WEDNESDAY, March 16, 2022 (HealthDay News) — Molecular profiling is feasible for cancer recurrence among pediatric patients, according to a study published online March 16 in Cancer Discovery.
Pablo Berlanga, M.D., Ph.D., from the Université Paris-Saclay, and colleagues conducted a prospective precision medicine trial aiming to define tumor molecular profiles in 787 pediatric patients with recurrent/refractory malignancies from February 2016 to July 2020.
The researchers found that in 69 percent of patients, at least one genetic alteration leading to targeted treatment suggestion was identified with successful sequencing; 10 percent of these were considered to be ‘ready for routine use’. A total of 356 patients had follow-up beyond 12 months; 30 percent of those patients received one or more matched targeted therapies, 56 percent within early clinical trials. The objective response rate was 17 percent for matched treatment and was 38 percent among patients with ‘ready for routine use’ alterations. Seventy-six percent of actionable alterations detected in tumor tissue were also identified in circulating cell free DNA among patients with extra-cerebral tumors.

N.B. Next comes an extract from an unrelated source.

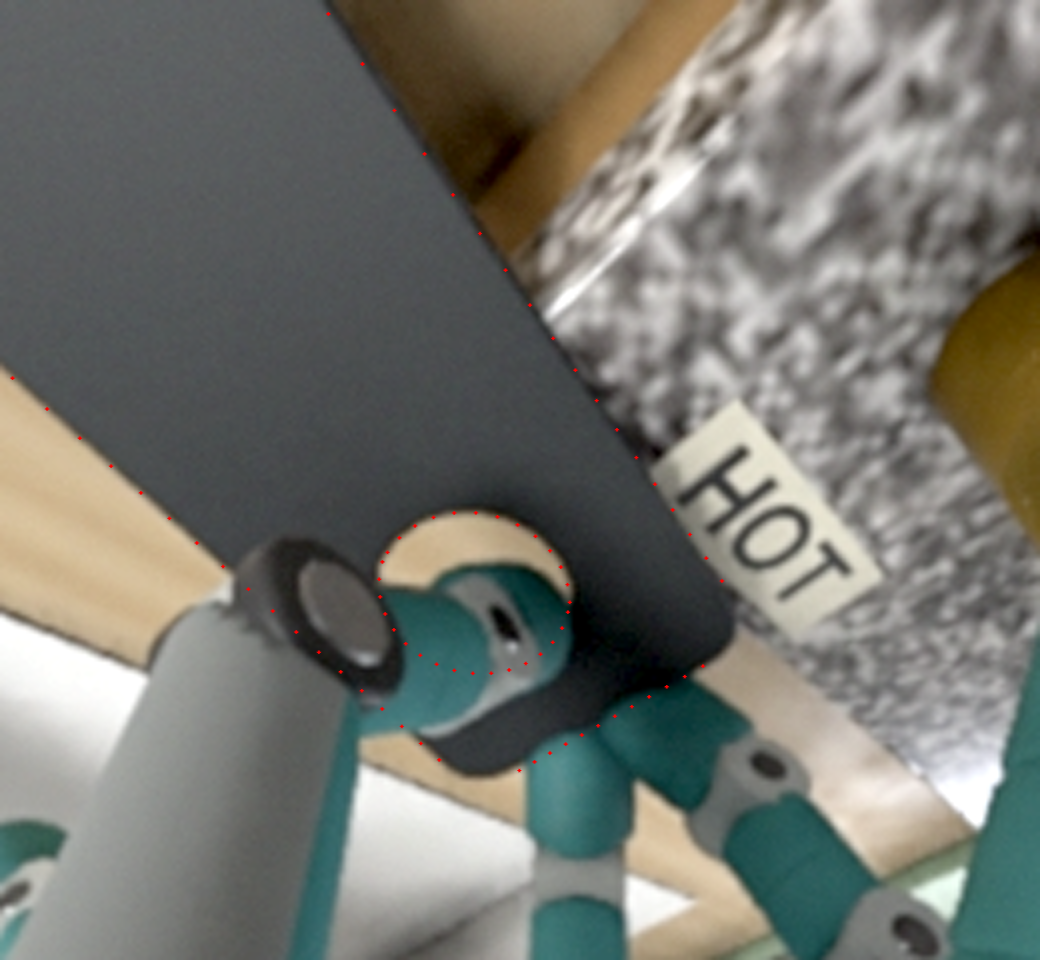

“The sequencing efforts on pediatric tumors at relapse underscore the low proportion of high level evidence or ‘ready for routine use’ alterations,” the authors write. “This strongly underlines that high-throughput molecular profiling together with matched targeted therapies, the innovative clinical trials, the development of new technologies that allow cancer characterization beyond the genetic level, the development of combination strategies, and analysis of the personal immune response of each patient are needed to overcome the current limitations.”